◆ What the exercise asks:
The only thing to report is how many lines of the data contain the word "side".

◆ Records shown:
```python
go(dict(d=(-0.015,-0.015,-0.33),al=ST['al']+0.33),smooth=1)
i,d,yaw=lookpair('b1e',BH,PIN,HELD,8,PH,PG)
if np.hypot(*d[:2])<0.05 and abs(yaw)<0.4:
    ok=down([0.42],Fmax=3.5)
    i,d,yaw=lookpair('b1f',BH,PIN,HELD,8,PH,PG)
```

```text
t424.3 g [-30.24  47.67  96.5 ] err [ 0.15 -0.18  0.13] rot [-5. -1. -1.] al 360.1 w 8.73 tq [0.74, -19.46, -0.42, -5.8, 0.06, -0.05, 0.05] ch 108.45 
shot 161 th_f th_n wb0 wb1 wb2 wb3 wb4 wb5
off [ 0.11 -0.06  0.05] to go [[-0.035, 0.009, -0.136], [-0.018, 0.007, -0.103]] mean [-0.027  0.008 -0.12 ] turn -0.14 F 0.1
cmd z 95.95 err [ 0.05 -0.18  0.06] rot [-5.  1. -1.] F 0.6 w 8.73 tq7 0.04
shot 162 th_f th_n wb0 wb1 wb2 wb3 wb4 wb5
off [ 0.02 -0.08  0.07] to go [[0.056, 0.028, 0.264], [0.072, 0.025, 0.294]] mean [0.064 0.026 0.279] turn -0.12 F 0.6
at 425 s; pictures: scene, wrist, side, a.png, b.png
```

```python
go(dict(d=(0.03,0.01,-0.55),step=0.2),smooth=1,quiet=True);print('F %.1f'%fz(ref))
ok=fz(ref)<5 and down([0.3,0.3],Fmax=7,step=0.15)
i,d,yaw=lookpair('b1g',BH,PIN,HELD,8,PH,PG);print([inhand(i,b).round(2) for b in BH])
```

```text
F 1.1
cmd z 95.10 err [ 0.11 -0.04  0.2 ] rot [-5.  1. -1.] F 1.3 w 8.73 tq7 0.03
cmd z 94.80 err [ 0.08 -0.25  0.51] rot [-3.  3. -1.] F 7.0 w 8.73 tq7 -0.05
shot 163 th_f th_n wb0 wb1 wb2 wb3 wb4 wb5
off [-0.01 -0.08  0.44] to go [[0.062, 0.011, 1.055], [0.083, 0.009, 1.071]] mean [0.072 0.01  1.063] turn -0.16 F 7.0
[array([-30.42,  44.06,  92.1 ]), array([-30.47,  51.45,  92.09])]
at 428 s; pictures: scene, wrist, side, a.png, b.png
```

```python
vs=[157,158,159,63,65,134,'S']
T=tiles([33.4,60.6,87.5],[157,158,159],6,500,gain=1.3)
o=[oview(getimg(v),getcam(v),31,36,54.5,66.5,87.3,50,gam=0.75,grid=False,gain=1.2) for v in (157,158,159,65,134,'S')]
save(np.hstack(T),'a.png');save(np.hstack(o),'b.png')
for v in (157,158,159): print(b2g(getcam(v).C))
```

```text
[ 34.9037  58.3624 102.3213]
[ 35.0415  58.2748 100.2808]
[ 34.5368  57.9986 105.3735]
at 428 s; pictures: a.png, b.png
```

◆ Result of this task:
2